A indústria do mesmo

BERNARDO CARVALHO
COLUNISTA DA FOLHA

"The Corrections" (As Correções), novo romance do americano Jonathan Franzen, 42, é um sucesso. Foi assunto de destaque de várias publicações de prestígio, incluindo a revista "Time" e nada menos que três artigos no "The New York Times".
O livro logo despontou nas listas de best-sellers, onde se manteve heroicamente, mesmo depois dos atentados do World Trade Center, como representante da ficção literária de qualidade, entre títulos sobre armas biológicas, terrorismo e o Islã.
"The Corrections" foi anunciado pelos editores como um feito literário de proporções extraordinárias (e as 568 páginas estão aí para provar àqueles que desconfiam dos argumentos subjetivos), de modo que antes mesmo de ser publicado já tinha sido vendido para Hollywood, assim como os direitos de tradução para diversos países (no Brasil, deverá sair pela Companhia das Letras), revertendo ao autor, que havia passado dificuldades para escrevê-lo, mais de um milhão de dólares na conta.
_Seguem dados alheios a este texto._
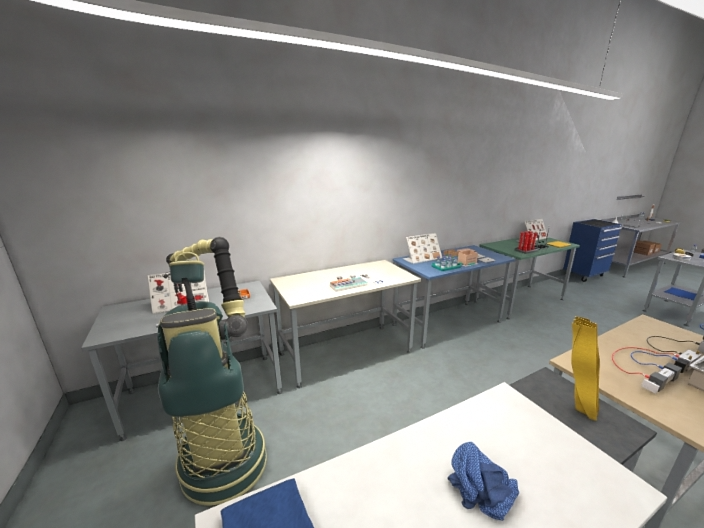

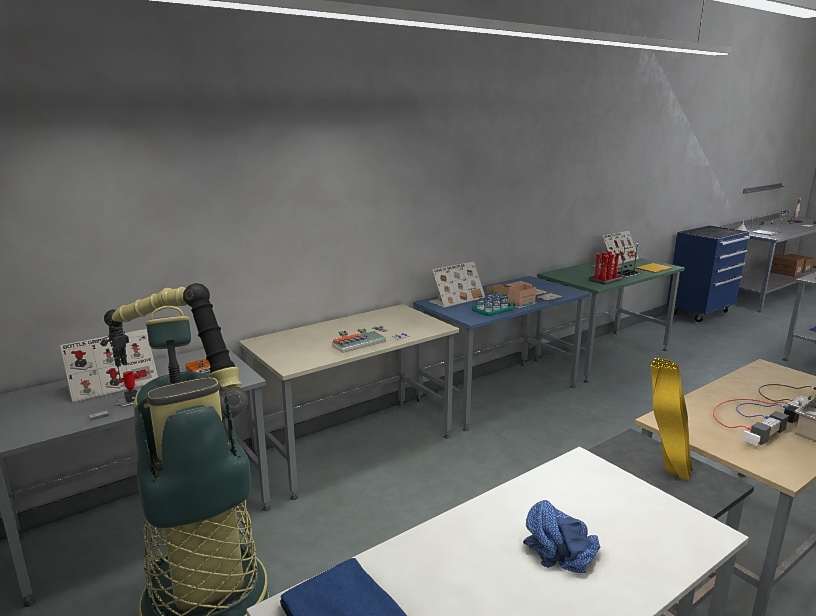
O livro foi lançado com tanta fanfarra que entrou até para o panteão das indicações da apresentadora mais popular da TV americana, Oprah Winfrey. Algo que os editores teriam sem dúvida preferido evitar.
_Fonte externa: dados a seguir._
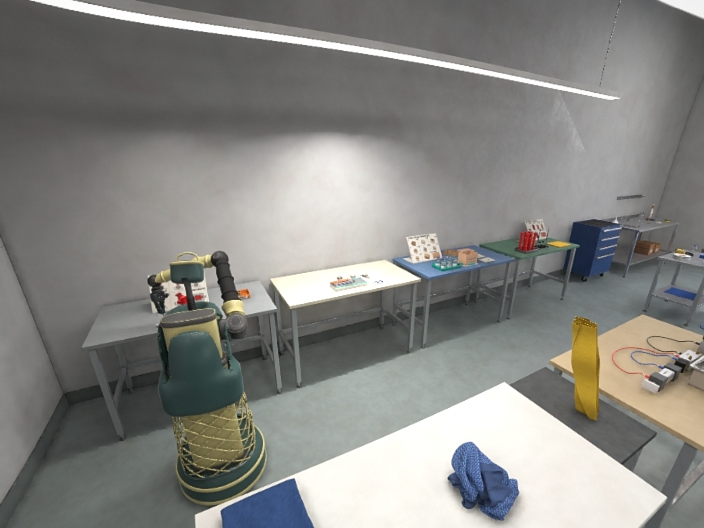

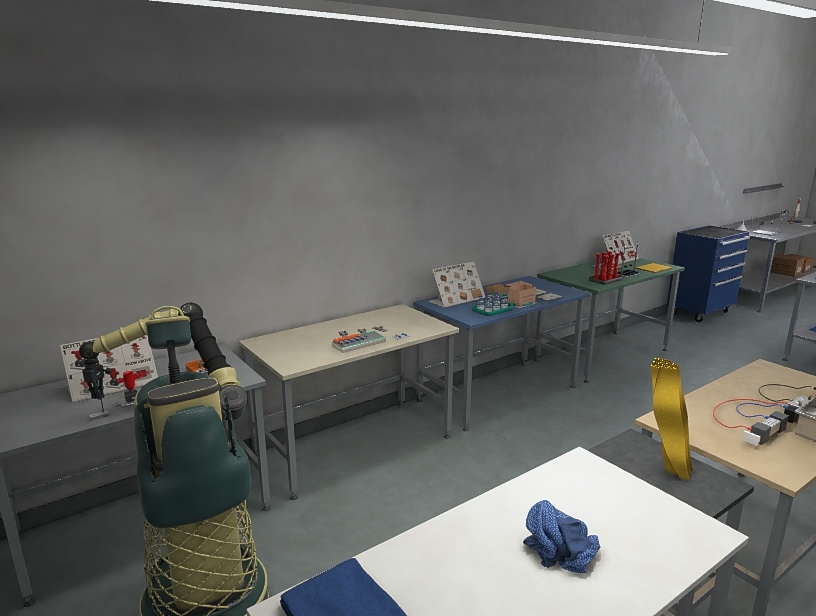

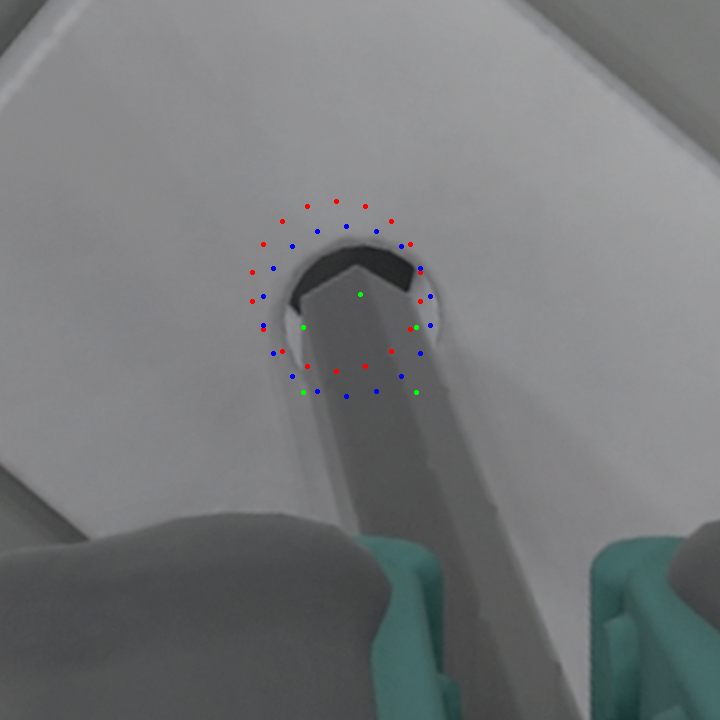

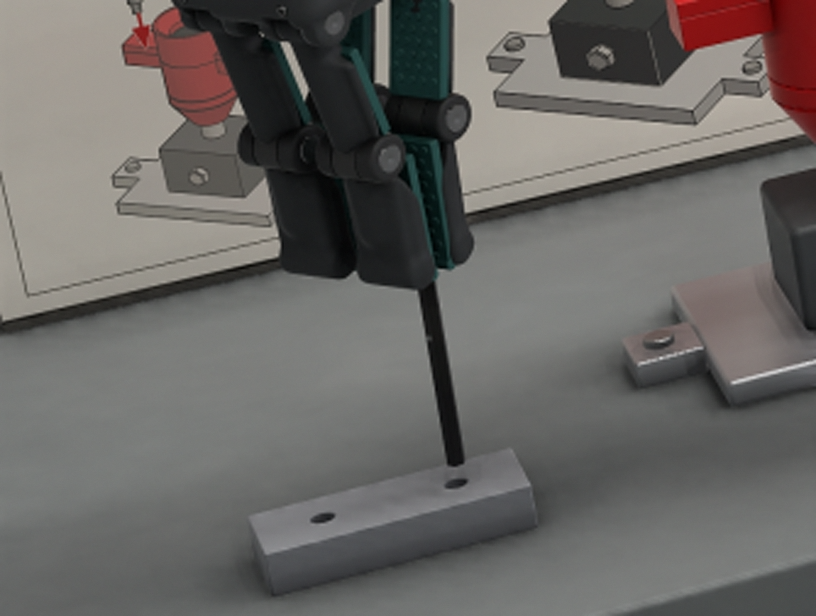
Os dois romances anteriores de Franzen, embora tenham lhe garantido um lugar entre os escritores da nova geração mais elogiados pela crítica, não o tornaram conhecido do grande público. Incomodado, o autor publicou, em 1996, um manifesto-desabafo em que se propunha a escrever um romance que tornasse a alta cultura literária (William Gaddis, Thomas Pynchon, Don DeLillo etc.) acessível à massa de leitores atraídos pelo entretenimento. É esse, sem dúvida, um dos sentidos mais perturbadores do título do livro.
O mercado só tinha a aplaudir a iniciativa. Tanto que as penúrias que o autor diz ter passado, dedicando-se única e exclusivamente à realização do seu projeto literário, terminaram servindo para mistificá-lo.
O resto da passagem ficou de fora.